Les troupes fédérales somaliennes ont chassé les forces d’opposition de Baidoa, l’une des plus grandes villes du pays, lundi, à la suite de violents affrontements ayant fait de nombreuses victimes, ont rapporté des habitants à Reuters.
Baidoa, qui accueille des centaines de milliers de personnes déplacées par le conflit et la faim venus d’autres régions, a été secouée par des heures de combats entre les soldats fédéraux et les forces d’opposition fidèles à l’ancien président de l’État du Sud-Ouest, Abdiaziz Hassan Mohamed Laftagareen.
Selon les habitants, les affrontements survenus lundi dans le centre-ville ont été les plus violents depuis le mois de mars, date à laquelle les forces fédérales avaient pris le contrôle de Baidoa après que l’administration de Laftagareen a annoncé la rupture de ses liens avec le gouvernement fédéral. Laftagareen avait alors démissionné de ses fonctions.
Déjà en difficulté pour endiguer l’insurrection du groupe militant Al-Shabaab — qui dure depuis deux décennies — et pour conjurer la famine, le gouvernement fédéral fait face à une résistance armée croissante de la part des autorités des États fédérés.
Ces autorités rejettent l’influence de Mogadiscio sur les élections locales ainsi que les modifications constitutionnelles qui, selon elles, concentrent le pouvoir entre les mains de l’exécutif.
Le ministère somalien de la Défense a déclaré dans un communiqué que les troupes présentes à Baidoa avaient été attaquées avant l’aube par des combattants utilisant des véhicules chargés d’explosifs. Il a précisé que ses forces avaient chassé les assaillants de la ville, en tuant une trentaine d’entre eux.
Des vidéos publiées sur les réseaux sociaux et vérifiées par Reuters montraient des soldats fédéraux tirant depuis l’arrière d’un véhicule blindé et des personnes transportant des civils blessés dans les rues.
Quatre habitants de Baidoa ont confirmé que les troupes fédérales avaient chassé les combattants de l’opposition de la ville et ont fait état de la présence de cadavres.
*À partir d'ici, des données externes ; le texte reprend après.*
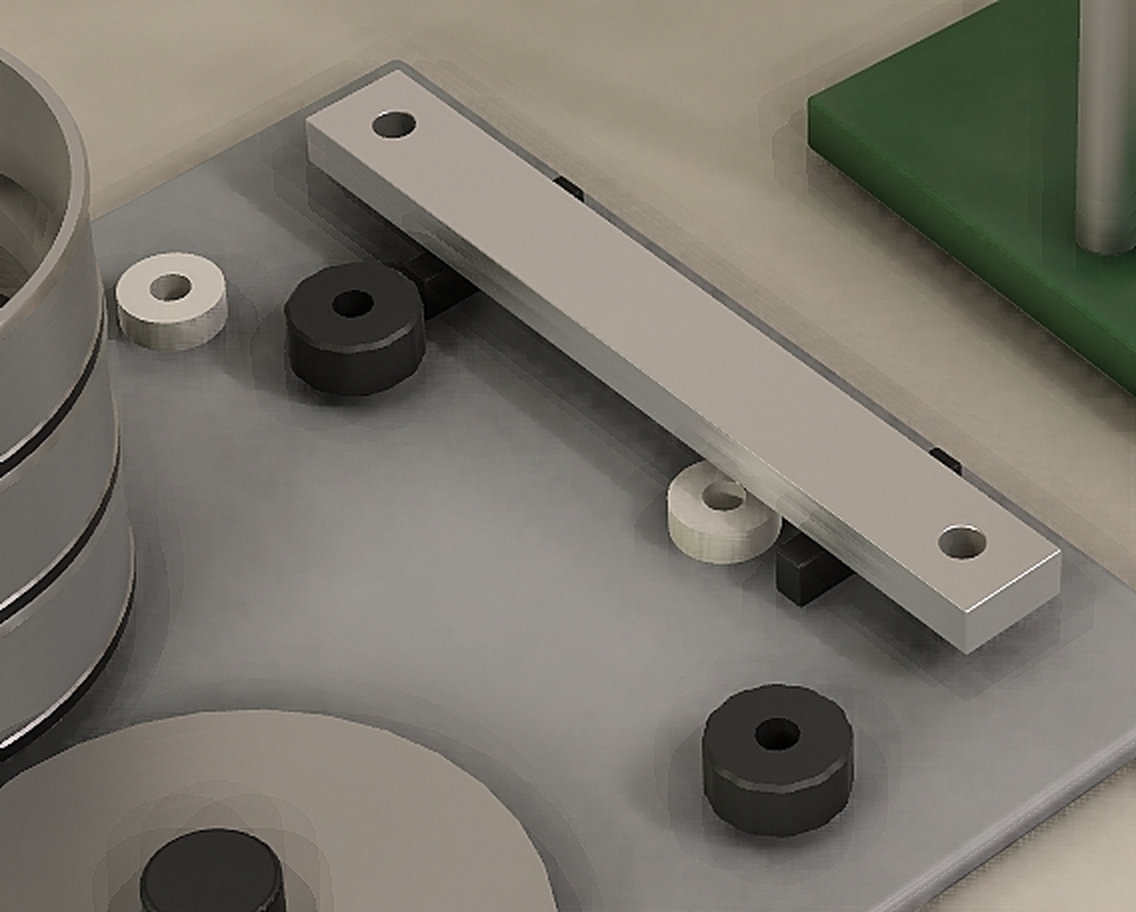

« J’ai vu dix morts, dont quatre civils et six soldats issus des deux camps », a déclaré à Reuters Farah Ibrahim, un notable local.
Le camp de Laftagareen, qui avait annoncé plus tôt dans la matinée sur Facebook que ses forces s’étaient emparées du centre-ville, n’a pas pu être joint dans l’immédiat pour un commentaire.
Baidoa est confrontée à une crise humanitaire dramatique : un enfant sur quatre dans ses sites de déplacés souffre de malnutrition sévère, selon une enquête réalisée en juillet par l’organisation médicale française Médecins Sans Frontières.